Dal momento che 300 milioni di euro erano già stati precedentemente annunciati dall’UE, con la nuova manovra il blocco ha promesso di fornire ulteriori 700 milioni di euro di aiuti di emergenza all’Afghanistan e ai Paesi vicini, che accoglieranno i rifugiati in fuga dal dominio talebano. Von der Leyen ha specificato che l’impegno finanziario europeo andrà a beneficio della popolazione locale. “Dobbiamo fare tutto il possibile per evitare un grave collasso umanitario e socio-economico in Afghanistan. Dobbiamo farlo in fretta. Siamo stati chiari sulle nostre condizioni per qualsiasi impegno con le autorità afghane, compreso il rispetto dei diritti umani”, ha affermato la presidente della Commissione europea in una dichiarazione. “Finora, le notizie parlano da sole. Ma il popolo afghano non dovrebbe pagare il prezzo delle azioni dei talebani. Questo è il motivo per cui il pacchetto di sostegno afghano è per il popolo afghano e i suoi vicini, che sono stati i primi a fornire aiuto”, ha aggiunto. Von der Leyen ha sottolineato che i fondi dell’UE rappresentano un “sostegno diretto” agli afghani e saranno convogliati alle organizzazioni internazionali che lavorano sul campo, non al governo ad interim dei talebani, che Bruxelles non riconosce.

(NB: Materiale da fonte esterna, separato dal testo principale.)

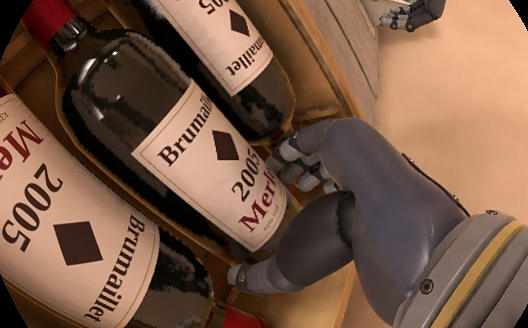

La conferenza di martedì è arrivata mentre i talebani tenevano i loro primi colloqui faccia a faccia, poco prima dell’inizio del G20 straordinario, con una delegazione congiunta UE-USA in Qatar, a Doha. Si è trattato del primo incontro fra la delegazione europea e quella dei talebani, con la partecipazione degli Stati Uniti, e della prima riunione tripartita in questo formato dalla presa di Kabul, il 15 agosto scorso. Tra i temi al centro dei colloqui ci sono stati gli aiuti umanitari, la lotta al terrorismo, le evacuazioni dall’Afghanistan e i diritti delle donne e delle minoranze. Poco prima dell’inizio dell’incontro, il ministro degli Esteri talebano, Amir Khan Muttaqi, aveva dichiarato che il governo è intenzionato ad instaurare “relazioni positive con il mondo intero”, relazioni che considera utili per “salvare l’Afghanistan dall’instabilità”.

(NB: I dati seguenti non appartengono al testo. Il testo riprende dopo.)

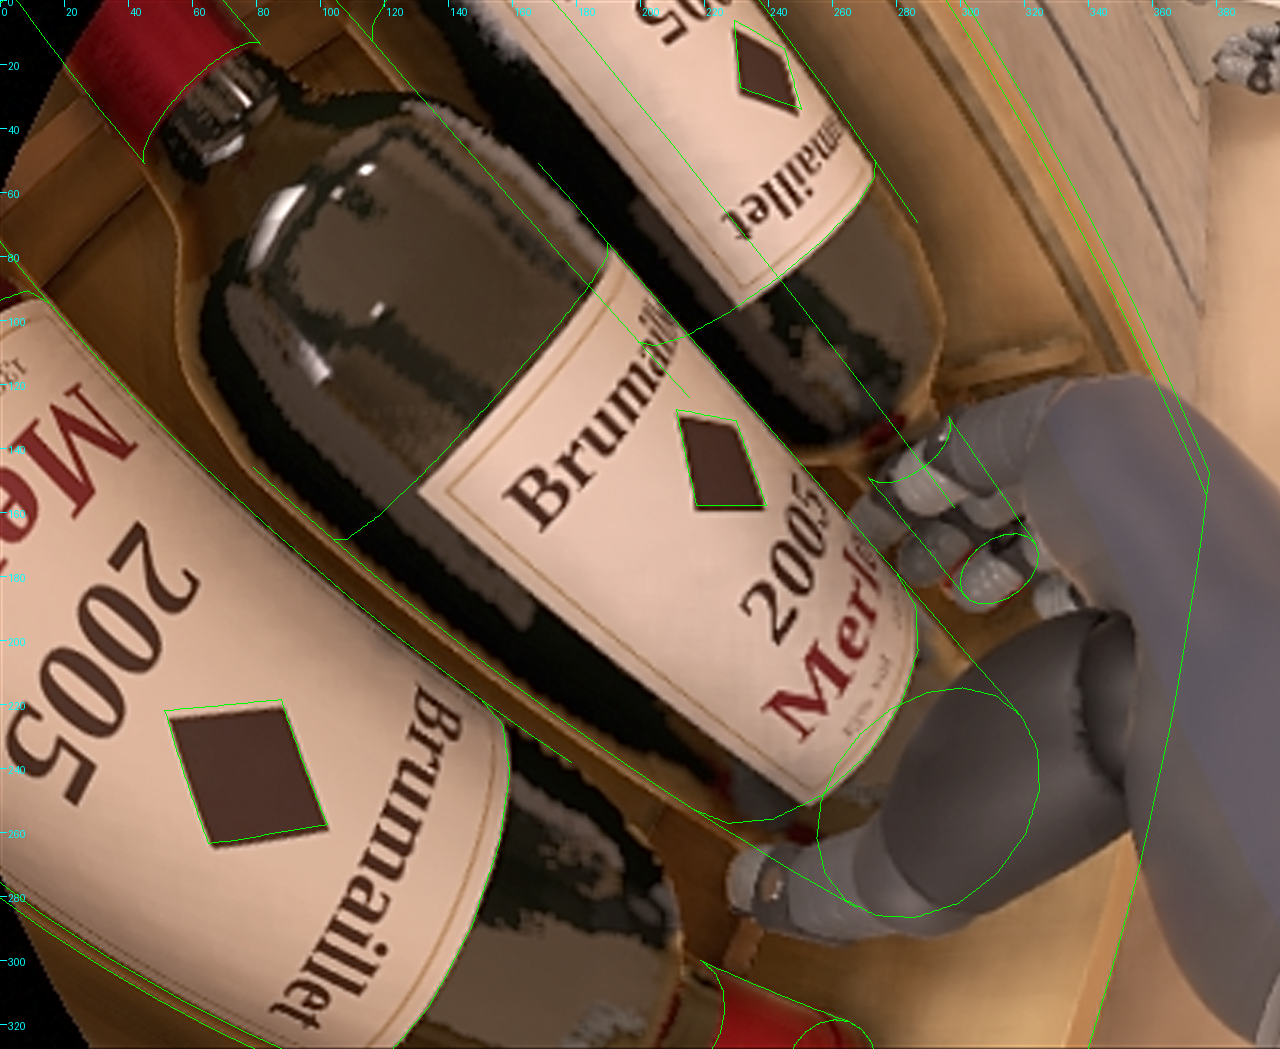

Gli aiuti internazionali al Paese sono stati bloccati da quando i talebani sono tornati al potere, dopo il ritiro delle truppe degli USA e degli alleati occidentali. I beni dell’Afghanistan detenuti all’estero sono stati congelati, mentre i prezzi dei generi alimentari e il costo della vita sono in aumento, un fattore che provoca la paura di un disastro umanitario, soprattutto una volta che sarà arrivato l’inverno.

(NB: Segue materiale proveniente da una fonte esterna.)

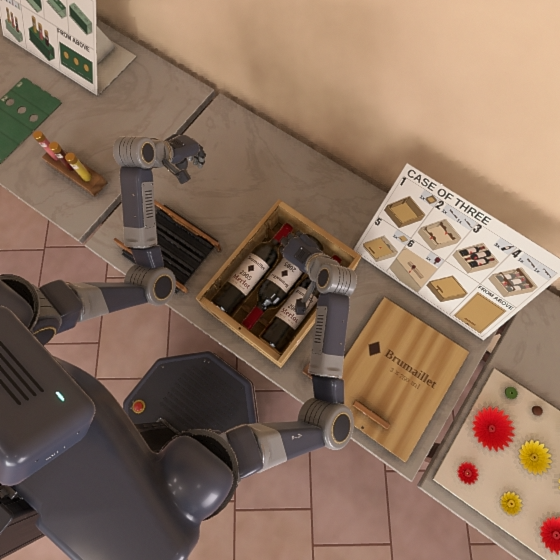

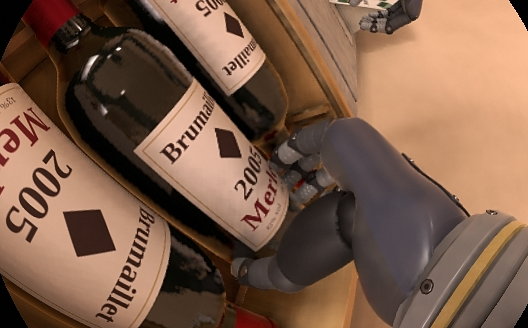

In tale contesto, il Paese sta vivendo un momento di trasformazione delicato, che arriva a seguito di decenni di profonda instabilità politica. Già a seguito del crollo del regime sovietico, i talebani si erano affermati come gruppo dominante in Afghanistan. Alla fine di una sanguinosa guerra civile tra fazioni armate, questi erano riusciti a prendere il controllo di gran parte del Paese dal 1996. Con l’invasione degli Stati Uniti del 2001 e l’intervento della NATO nell’agosto 2003, il governo dei talebani è stato deposto, ma i militanti sono rimasti attivi e hanno continuato compiere offensive per destabilizzare la nazione. Con una serie di attacchi alle istituzioni afghane, considerate “burattini” delle potenze straniere, le milizie talebane hanno tentato più volte di riprendere il controllo di Kabul.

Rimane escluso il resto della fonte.